"Zamanların en iyisiydi, zamanların en kötüsüydü, hem akıl çağıydı, hem aptallık, hem inanç devriydi, hem de kuşku, Aydınlık mevsimiydi, Karanlık mevsimiydi, hem umut baharı, hem de umutsuzluk kışıydı, hem her şeyimiz vardı, hem hiçbir şeyimiz yoktu, hepimiz ya doğruca cennete gidecektik ya da tam öteki yana..."
Kitap bu güzel alıntıyla başlıyor. Yani kitabın özeti bile diyebiliriz. Açıkçası kitabın ilk 200 sayfası biraz zor ilerliyor. Charles Dickens bize o 200 sayfada çokça karakteri tanıtıyor. Ama ondan sonraki sayfalarda karakterleri o kadar iyi bir biriyle bağlıyor ki... En çok şaşırdığım yer Mrs. Defargin kimdigiydi.:) Yani arkası çok akıcı ilerliyor.
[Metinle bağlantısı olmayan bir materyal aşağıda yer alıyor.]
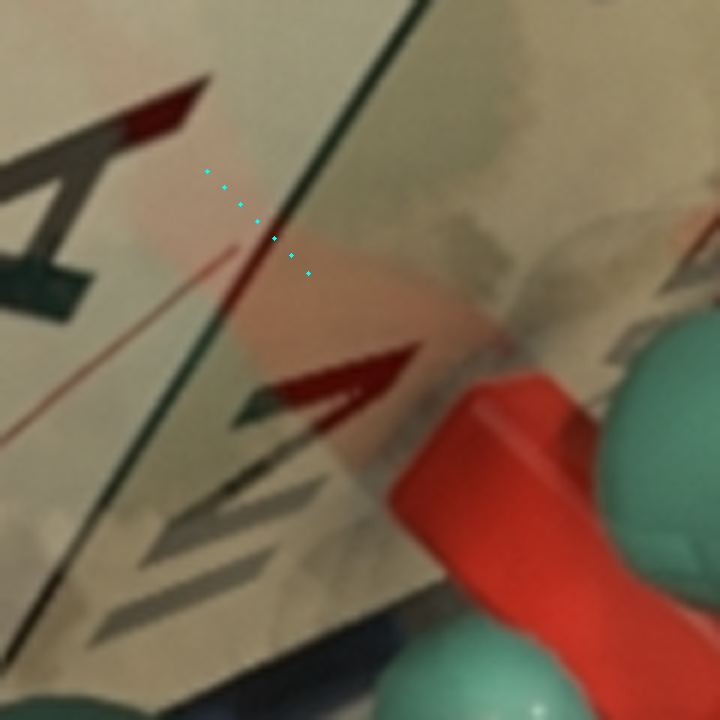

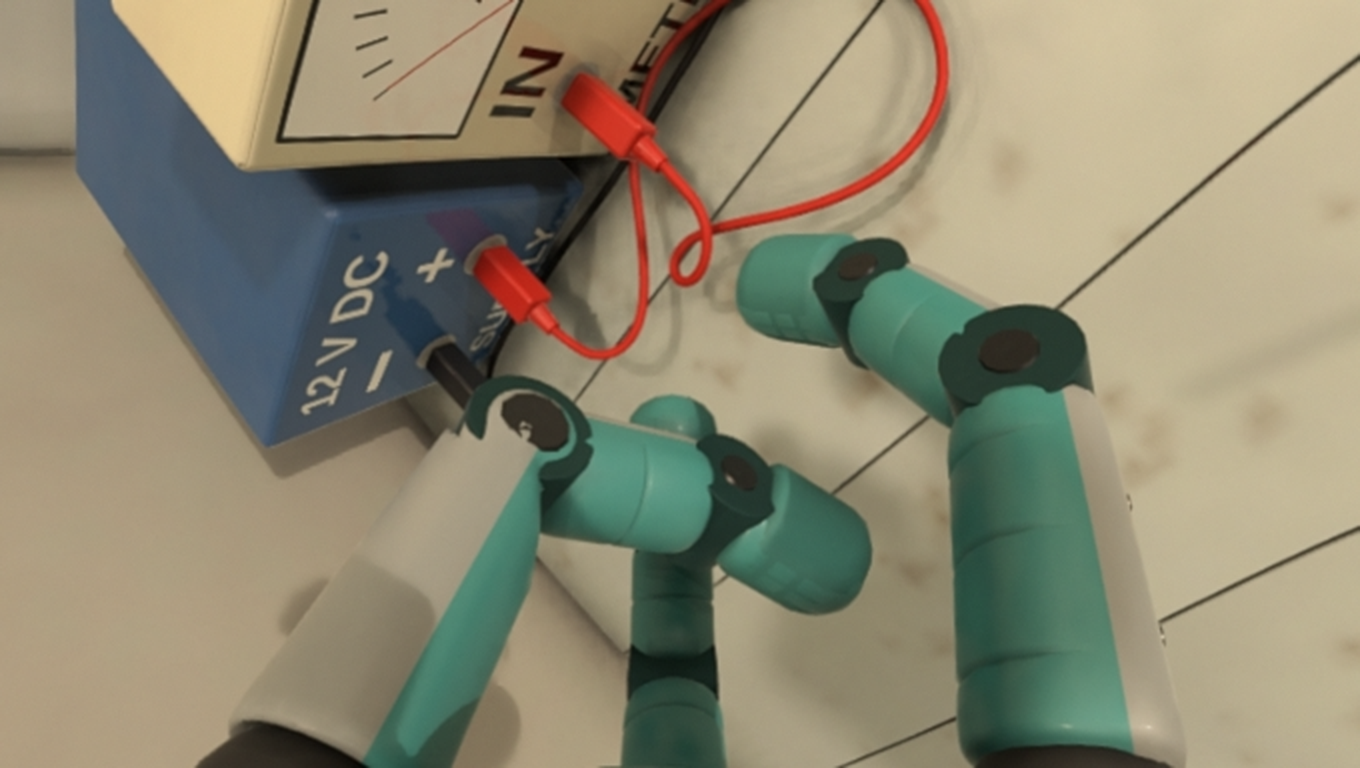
Adından da belli olduğu gibi iki şehir: Paris ve Londra. Kitaptaki olaylar tarihin en hareketli anlarından biri olan Fransız devriminin ekseni etrafında biçimleniyor. İşte o vakitte insanların nasıl hayat sürdüğü bu alıntıda güzelce anlatılmış: "Zira köpeklerden çok sıradan insanlara vurulduğuna pek çok kez tanık olmuştum." O kadar çok acı var ki yaşamadığımız. Bizim okumaya dayanamadığımız şeyleri insanlar yaşıyor maalesef...
Kitapta en çok sevdiğim karakter Mr. Manetteydi. Sevgili kızının hatırı için içindeki nefreti bastırıp kızını sevdiği Darnay'e vermesi... Kitabı herkese tavsiye ederim, kitabı okumak biraz acıyı ve merhameti harmanlamak gibi bir duygu.